The middle and right bookcases hold all of my science fiction and fantasy novels: Douglas Adams, C.J. Cherryh, Alan Dean Foster, Neil Gaiman, Robert A. Heinlein, Terry Pratchett (a lot of Terry Pratchett, in hardcover), J. K. Rowling, Stephen Donaldson, Cailín Kiernan, Tad Williams, a bit of Marion Zimmer Bradley, and then the poetry section. Emily Dickinson, Wilhem Busch (not exactly poetry but it rhymes), Christian Morgenstern, I’m not much of a poetry reader.
Then there’s another shelf of comics, mostly Ralf König, and some indie comics from the 80s, a shelf of self-help, and medicine books, books about weight loss and such, and on the top most shelf that you can barely see, the parenting books.

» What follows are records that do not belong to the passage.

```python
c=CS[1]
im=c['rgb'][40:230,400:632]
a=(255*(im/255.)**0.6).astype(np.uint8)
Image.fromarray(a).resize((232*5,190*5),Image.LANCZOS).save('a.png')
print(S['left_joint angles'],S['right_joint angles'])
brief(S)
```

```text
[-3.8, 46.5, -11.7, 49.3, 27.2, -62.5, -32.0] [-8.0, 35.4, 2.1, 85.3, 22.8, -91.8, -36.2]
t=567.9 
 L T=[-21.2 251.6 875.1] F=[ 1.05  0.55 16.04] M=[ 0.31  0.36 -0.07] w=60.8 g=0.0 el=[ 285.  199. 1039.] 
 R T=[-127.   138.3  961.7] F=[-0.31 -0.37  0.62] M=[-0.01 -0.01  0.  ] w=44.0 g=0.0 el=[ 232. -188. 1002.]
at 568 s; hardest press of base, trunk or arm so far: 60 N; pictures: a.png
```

Next room: the kitchen. You might ask why we have books in the kitchen (and those aren’t cook books). Well, there’s this:
And this:
The magazine rack is for storing current reading, magazines and books, and I installed it to prevent the kitchen bench to look like the picture above. It looks untidy and things keep falling off the bench. Mostly through the crack where you can’t retrieve them without crawling under the table, and contorting yourself, and getting dust all over you and the books.

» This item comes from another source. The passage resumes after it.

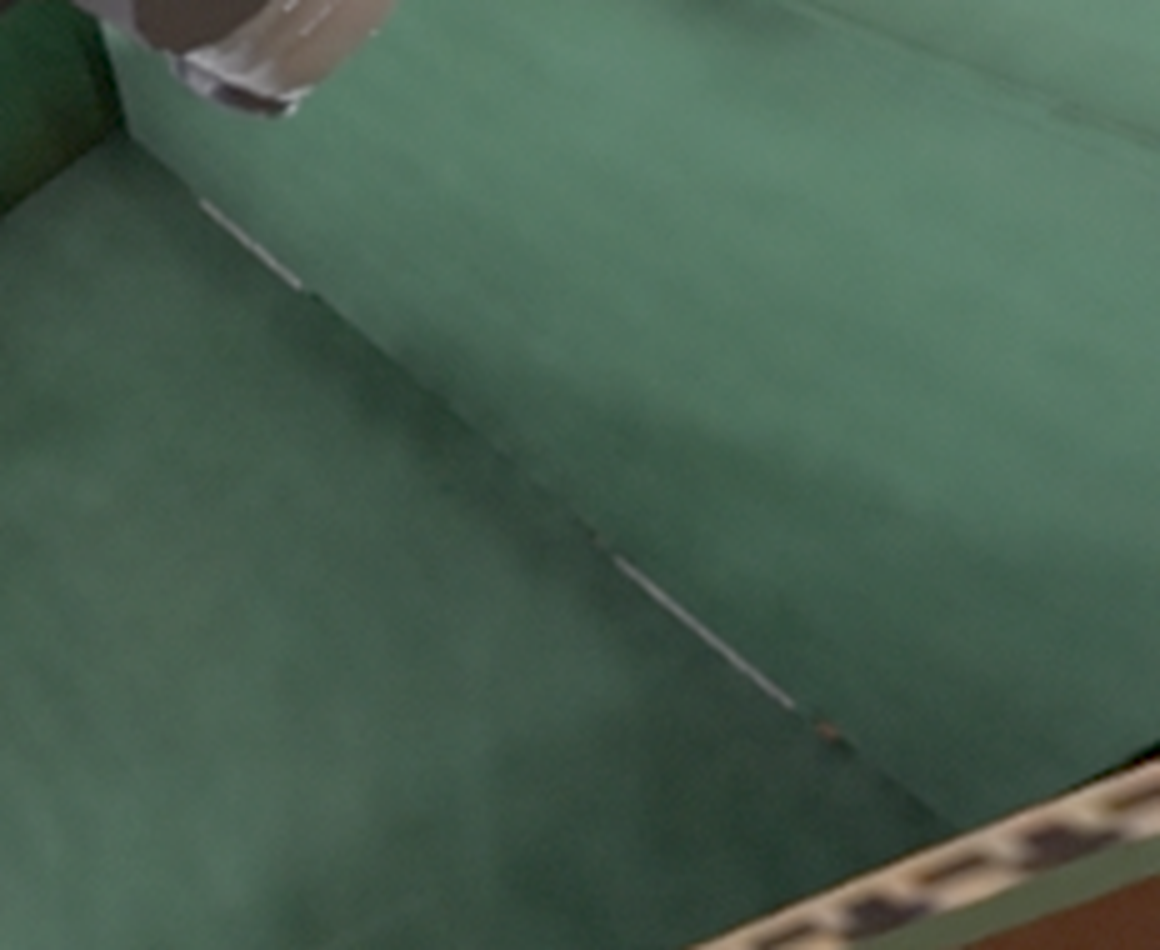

In theory each family member has a place for his or her stuff on the rack. As you might have thought, the top rack is mine. There you’ll find: “The Writing Diet”, “The Mindful Way Through Depression”, “Was glückliche Paare richtig machen” (What happy couples are doing right), and “Outsmarting the Midlife Fat Cell”. All of those have bookmarks in them which means that I’m in the process of reading or re-reading them. All of them haven’t been opened in weeks, too. None of them has been returned to it’s proper place because I still think they’ll help me. (Come to think of it I could really put the marriage book away. I read it through and it did help.)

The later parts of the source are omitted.